2.1.2.2 Directed Mobility
Research into directed mobility highlights the advantage of non-random mobility in connection impoverished challenged networks. Message
ferries[10] use a combination of location awareness (i.e., GPS) and short bursts over long-range radio to arrange rendezvous points.
Autonomous nodes (i.e., robots) move towards these rendezvous points to come into range with the message ferry to exchange messages via
short-range radio. MV [11] improves on message ferries by tracking history of encounters in order to optimize ferry motion for maximum delivery
rate throughout the network.
Other types of directed mobility leverage scheduled routes as opposed to robotic movements. DTLSR [12] is an adaptation of standard IP link
state routing protocols to the challenges of unreliable links. DTLSR serves well in an environment where topology does not change rapidly, such
as networks in which the dynamics stem from link instability.
2.1.2.3 Undirected Mobility
The harder challenge is faced by connection impoverished networks in environments of undirected mobility, since mobility patterns are less
predictable. Because of the scarcity of links, global topology cannot be determined. Since there is no expectation of directly encountering the
destination of each message, and topology is not available to advise routing decisions, messages are cooperatively relayed via encountered
peers. Strategies turn to replication instead, relaying messages to more than one peer to increase chances of delivery. However, in addition to
increasing the chances for delivery, replication also adds a burden to participants' limited storage resources as messages are queued through
the duration of link scarcity. (Recall our assumptions of cooperative relay and limited storage.)
The extreme case of replication, Epidemic[13] , relays a copy of every message in inventory to every peer encountered.
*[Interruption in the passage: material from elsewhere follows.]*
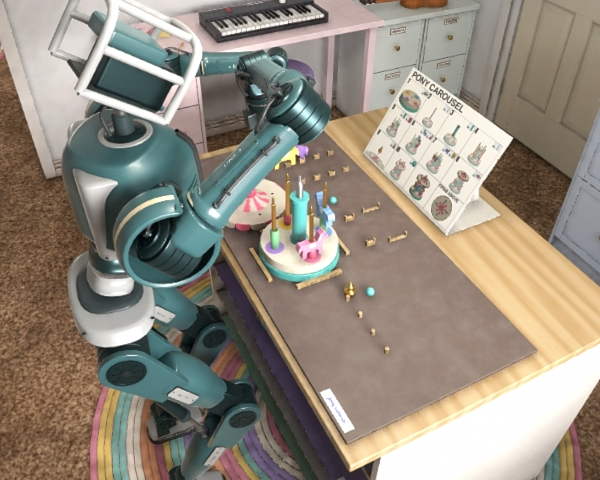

In small populations with
low message load, this strategy is effective. However, such unbounded replication has consequences for both storage and bandwidth resources
as population size grows or message load increases. Epidemic cannot scale in networks of nodes with limited storage and bandwidthchallenged links: more storage resources are consumed queuing messages, and links are choked with the bandwidth requirements of
replication.
A modified replication strategy, Probabilistic Routing Protocol using History of Encounters and Transitivy (PRoPHET [14][9] ) proposes
optimizations to Epidemic to scale to higher message load and larger populations. PRoPHET introduces a queuing policy to prevent storage
utilization beyond a user configured quota. Forwarding decisions are guided by a heuristic that estimates the probability of future encounters for
each message's destination; messages are only relayed to peers with higher probability of encountering the message destination.
Observing that human mobility is non-random, PRoPHET tracks the history of encounters with peers as an indicator for the probability of future
meetings. This predictability metric also advises the queuing policy, which optimizes quota enforcement against delivery probability. Transitive
routes are learned by exchanging routing information bases between peers. If peers are not encountered very often, then their routes should
reflect a lower probability; this is accomplished by periodically aging the learned routes.